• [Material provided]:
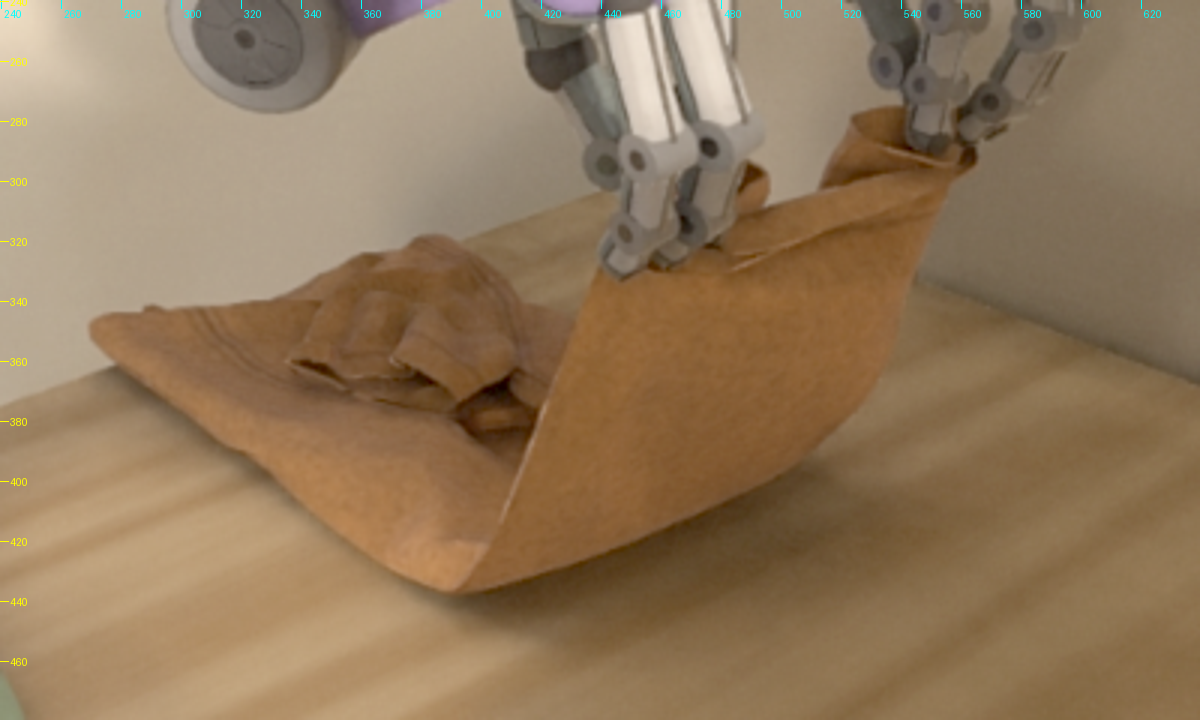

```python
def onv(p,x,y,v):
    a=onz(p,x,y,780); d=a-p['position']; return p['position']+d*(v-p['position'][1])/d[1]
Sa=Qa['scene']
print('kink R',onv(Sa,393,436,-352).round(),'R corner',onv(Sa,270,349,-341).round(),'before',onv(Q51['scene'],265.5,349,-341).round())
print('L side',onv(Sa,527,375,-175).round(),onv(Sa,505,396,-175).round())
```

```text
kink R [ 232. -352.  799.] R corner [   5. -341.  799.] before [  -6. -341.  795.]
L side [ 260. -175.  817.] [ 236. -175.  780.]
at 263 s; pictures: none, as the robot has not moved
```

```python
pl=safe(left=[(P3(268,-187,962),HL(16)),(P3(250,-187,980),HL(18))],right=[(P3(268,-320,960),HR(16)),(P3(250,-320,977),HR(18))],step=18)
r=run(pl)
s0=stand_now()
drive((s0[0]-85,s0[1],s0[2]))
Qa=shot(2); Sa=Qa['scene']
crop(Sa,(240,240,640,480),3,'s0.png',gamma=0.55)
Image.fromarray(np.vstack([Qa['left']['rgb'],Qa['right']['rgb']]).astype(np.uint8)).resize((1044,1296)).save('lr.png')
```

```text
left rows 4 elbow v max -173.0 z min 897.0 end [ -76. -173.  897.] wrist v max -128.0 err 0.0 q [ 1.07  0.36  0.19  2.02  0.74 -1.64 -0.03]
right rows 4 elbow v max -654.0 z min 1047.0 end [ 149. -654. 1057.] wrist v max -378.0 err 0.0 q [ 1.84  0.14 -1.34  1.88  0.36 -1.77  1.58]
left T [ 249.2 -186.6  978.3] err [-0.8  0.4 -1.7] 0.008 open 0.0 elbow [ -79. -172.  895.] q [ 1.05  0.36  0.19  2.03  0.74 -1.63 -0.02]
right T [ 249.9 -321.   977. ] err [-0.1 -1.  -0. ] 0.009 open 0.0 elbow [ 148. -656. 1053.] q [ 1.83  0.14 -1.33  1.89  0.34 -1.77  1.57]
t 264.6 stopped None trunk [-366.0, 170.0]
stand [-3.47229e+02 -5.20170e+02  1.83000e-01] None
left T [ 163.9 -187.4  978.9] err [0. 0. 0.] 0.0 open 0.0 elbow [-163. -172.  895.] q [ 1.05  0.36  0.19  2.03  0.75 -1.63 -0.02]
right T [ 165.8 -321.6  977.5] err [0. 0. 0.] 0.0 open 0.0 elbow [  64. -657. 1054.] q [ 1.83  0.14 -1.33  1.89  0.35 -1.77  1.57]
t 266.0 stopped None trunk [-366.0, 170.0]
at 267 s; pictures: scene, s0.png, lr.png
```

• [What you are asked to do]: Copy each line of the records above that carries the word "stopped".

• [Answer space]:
t 264.6 stopped None trunk [-366.0, 170.0]
t 266.0 stopped None trunk [-366.0, 170.0]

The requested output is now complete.